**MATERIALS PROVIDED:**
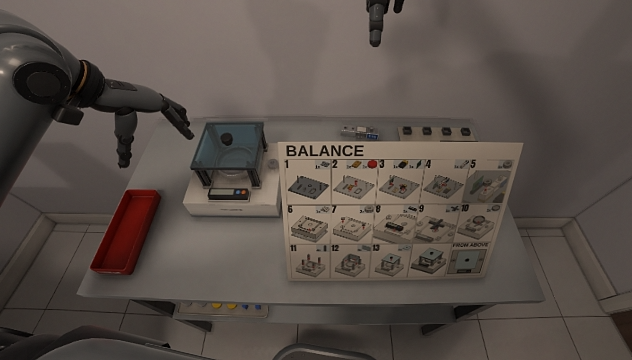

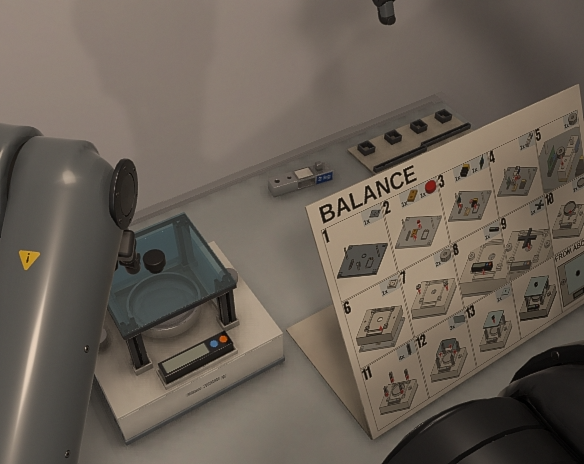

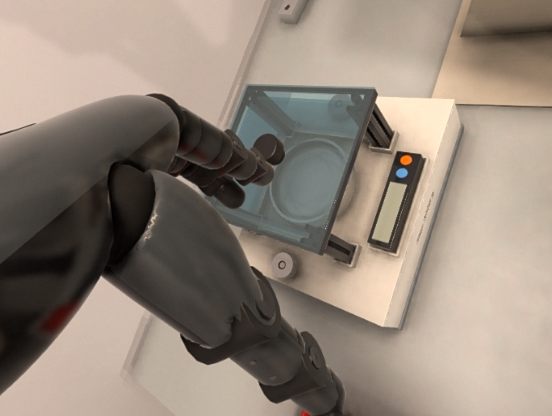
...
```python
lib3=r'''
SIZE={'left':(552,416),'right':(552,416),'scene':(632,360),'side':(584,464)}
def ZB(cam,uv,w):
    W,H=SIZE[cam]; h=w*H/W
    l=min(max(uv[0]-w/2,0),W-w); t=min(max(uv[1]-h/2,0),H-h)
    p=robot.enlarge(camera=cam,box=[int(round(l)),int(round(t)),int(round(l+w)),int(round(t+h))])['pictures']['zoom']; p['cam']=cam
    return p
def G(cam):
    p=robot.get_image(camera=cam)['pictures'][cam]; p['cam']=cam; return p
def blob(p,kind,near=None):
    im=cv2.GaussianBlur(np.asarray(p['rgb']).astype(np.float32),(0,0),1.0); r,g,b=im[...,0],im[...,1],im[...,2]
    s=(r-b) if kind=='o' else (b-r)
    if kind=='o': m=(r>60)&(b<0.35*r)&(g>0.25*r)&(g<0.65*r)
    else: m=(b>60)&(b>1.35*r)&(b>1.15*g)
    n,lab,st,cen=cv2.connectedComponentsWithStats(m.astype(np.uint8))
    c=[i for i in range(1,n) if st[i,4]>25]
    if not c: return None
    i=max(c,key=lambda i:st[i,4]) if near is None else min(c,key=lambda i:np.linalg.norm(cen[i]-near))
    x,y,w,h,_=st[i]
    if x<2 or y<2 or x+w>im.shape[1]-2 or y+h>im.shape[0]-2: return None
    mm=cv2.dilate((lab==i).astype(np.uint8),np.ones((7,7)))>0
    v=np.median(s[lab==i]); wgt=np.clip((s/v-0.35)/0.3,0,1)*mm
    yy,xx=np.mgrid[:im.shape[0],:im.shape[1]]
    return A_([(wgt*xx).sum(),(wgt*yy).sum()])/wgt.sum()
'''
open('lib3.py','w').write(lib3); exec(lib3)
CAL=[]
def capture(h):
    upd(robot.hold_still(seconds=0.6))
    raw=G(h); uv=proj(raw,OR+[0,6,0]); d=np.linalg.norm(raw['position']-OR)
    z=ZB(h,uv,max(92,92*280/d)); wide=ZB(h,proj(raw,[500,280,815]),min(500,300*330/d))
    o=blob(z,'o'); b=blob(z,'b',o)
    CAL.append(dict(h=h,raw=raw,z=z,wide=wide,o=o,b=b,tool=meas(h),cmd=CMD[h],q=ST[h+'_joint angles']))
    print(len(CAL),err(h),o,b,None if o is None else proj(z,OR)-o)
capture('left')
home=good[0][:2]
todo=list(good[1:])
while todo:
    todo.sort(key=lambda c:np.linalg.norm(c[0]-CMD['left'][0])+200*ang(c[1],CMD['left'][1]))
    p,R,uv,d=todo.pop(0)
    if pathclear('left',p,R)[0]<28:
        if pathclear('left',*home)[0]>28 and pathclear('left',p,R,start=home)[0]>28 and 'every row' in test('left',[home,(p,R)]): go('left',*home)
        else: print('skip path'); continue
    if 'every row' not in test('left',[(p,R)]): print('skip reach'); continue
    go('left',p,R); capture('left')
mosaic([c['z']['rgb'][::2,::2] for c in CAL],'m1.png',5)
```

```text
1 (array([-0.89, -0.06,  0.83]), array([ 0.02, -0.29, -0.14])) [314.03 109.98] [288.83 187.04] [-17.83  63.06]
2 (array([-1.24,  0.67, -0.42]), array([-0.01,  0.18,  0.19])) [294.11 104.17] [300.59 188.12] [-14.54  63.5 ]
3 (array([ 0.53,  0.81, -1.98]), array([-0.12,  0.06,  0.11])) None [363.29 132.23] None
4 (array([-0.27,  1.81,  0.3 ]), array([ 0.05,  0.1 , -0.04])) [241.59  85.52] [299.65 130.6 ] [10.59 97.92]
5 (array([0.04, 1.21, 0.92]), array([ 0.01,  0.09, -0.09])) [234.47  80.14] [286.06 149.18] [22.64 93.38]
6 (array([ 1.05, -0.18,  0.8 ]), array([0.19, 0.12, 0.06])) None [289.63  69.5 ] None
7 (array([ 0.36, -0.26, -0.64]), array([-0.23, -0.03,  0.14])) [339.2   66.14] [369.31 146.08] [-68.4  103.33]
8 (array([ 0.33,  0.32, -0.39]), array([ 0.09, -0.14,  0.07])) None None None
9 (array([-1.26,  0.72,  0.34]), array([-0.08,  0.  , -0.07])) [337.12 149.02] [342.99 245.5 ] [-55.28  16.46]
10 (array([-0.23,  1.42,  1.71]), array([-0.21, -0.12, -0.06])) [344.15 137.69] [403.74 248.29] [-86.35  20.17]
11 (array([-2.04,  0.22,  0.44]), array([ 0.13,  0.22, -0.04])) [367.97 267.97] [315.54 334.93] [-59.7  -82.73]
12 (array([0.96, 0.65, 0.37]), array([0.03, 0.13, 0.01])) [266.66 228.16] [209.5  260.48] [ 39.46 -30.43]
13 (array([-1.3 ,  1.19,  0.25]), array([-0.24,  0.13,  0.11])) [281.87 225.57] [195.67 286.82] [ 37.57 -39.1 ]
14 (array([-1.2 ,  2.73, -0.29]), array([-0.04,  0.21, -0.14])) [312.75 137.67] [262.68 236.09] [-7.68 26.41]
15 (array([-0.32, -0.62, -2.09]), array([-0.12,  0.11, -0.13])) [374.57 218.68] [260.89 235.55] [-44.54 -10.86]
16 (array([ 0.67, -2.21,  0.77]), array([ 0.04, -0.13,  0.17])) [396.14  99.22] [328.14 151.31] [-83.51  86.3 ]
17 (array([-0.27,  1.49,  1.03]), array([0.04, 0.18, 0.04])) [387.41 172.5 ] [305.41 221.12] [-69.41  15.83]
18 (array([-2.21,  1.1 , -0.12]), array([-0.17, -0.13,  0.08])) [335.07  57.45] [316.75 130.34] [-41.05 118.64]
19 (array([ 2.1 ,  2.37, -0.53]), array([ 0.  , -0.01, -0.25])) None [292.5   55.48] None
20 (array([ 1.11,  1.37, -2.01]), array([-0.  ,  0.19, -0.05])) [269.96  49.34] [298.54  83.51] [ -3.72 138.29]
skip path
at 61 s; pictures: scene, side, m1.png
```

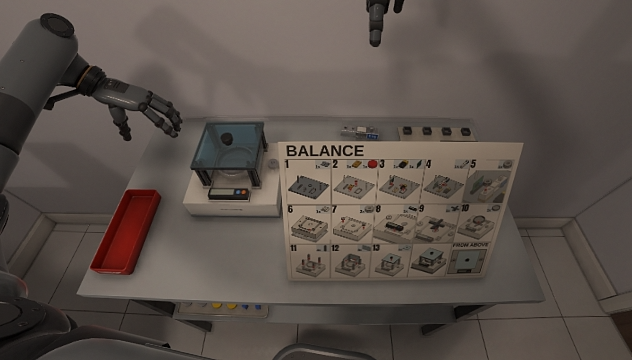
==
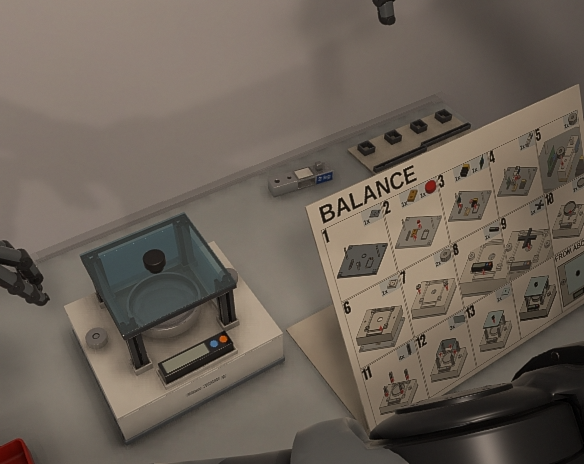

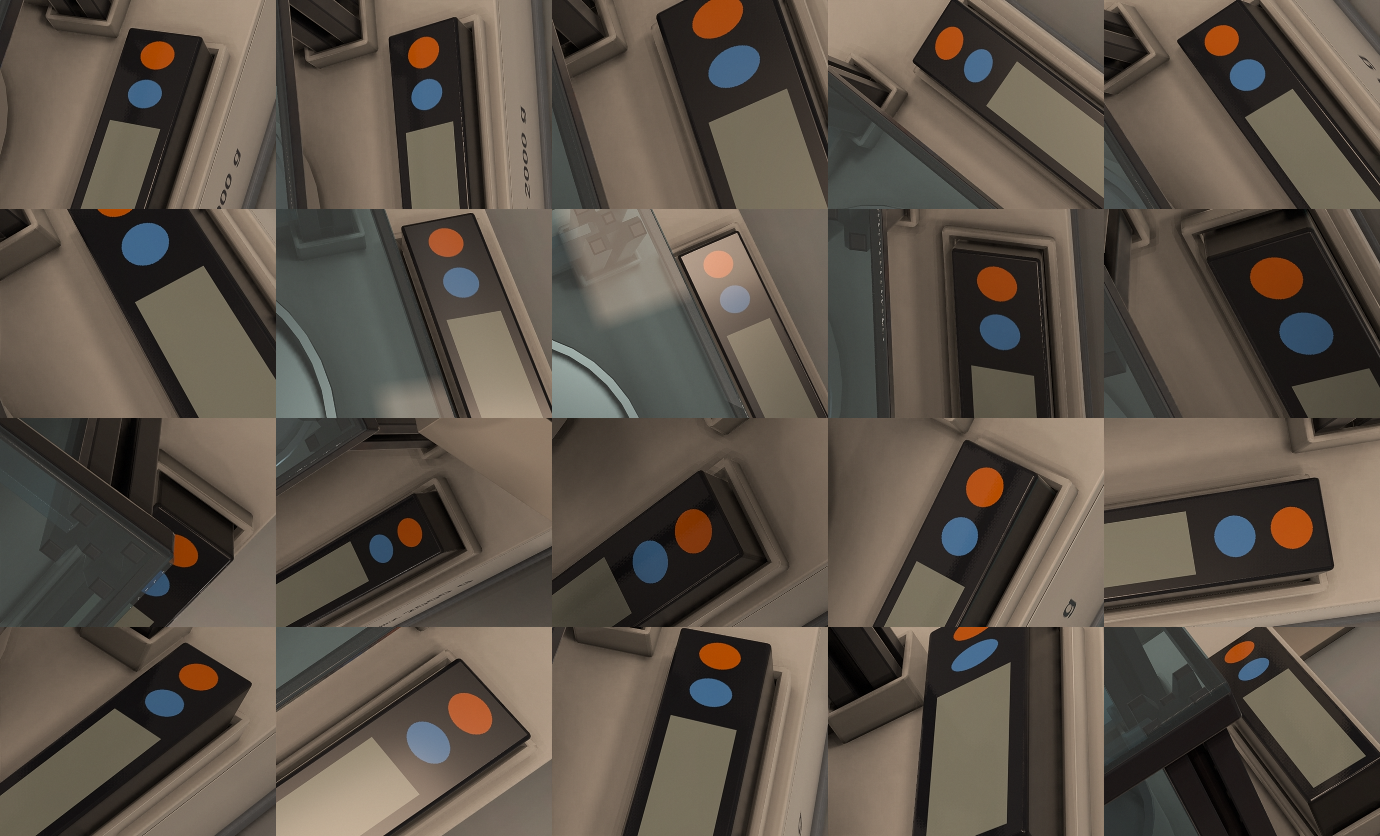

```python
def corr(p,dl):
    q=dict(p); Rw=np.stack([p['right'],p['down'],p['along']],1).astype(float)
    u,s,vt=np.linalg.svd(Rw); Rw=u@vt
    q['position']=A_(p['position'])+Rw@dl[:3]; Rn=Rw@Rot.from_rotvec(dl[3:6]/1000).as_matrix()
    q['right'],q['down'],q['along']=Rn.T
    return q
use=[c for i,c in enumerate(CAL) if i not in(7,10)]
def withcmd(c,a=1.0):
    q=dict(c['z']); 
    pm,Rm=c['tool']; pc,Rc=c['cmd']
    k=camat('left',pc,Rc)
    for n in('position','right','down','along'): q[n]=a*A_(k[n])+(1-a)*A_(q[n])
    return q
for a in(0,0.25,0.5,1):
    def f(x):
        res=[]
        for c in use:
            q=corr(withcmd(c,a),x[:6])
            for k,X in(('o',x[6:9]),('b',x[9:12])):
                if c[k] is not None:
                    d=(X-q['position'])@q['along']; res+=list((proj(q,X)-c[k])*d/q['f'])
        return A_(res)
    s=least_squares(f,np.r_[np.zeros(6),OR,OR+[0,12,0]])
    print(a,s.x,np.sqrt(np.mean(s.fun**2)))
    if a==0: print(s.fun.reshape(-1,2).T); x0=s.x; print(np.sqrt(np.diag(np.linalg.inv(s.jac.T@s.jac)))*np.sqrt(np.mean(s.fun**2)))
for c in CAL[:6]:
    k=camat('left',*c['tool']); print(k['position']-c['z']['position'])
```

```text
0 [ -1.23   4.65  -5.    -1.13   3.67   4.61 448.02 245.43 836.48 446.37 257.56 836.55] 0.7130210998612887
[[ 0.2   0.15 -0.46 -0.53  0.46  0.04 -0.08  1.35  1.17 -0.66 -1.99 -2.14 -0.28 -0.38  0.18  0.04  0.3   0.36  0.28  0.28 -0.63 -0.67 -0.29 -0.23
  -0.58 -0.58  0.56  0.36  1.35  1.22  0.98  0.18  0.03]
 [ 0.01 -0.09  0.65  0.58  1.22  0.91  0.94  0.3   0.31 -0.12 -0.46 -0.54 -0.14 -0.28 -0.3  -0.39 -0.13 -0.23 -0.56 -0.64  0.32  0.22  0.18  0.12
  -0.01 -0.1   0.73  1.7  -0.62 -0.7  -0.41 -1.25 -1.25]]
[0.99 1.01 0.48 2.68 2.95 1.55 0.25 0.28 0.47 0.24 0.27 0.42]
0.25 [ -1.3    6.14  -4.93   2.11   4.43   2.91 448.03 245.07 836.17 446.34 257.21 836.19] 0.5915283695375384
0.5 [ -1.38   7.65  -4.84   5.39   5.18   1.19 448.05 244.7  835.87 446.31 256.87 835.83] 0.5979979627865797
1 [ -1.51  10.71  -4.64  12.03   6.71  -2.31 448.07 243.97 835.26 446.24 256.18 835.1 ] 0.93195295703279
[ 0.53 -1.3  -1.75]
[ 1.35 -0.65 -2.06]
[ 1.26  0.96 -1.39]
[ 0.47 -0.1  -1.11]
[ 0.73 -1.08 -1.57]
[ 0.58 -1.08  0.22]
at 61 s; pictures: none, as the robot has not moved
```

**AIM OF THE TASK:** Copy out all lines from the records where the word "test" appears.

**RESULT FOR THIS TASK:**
        if pathclear('left',*home)[0]>28 and pathclear('left',p,R,start=home)[0]>28 and 'every row' in test('left',[home,(p,R)]): go('left',*home)
    if 'every row' not in test('left',[(p,R)]): print('skip reach'); continue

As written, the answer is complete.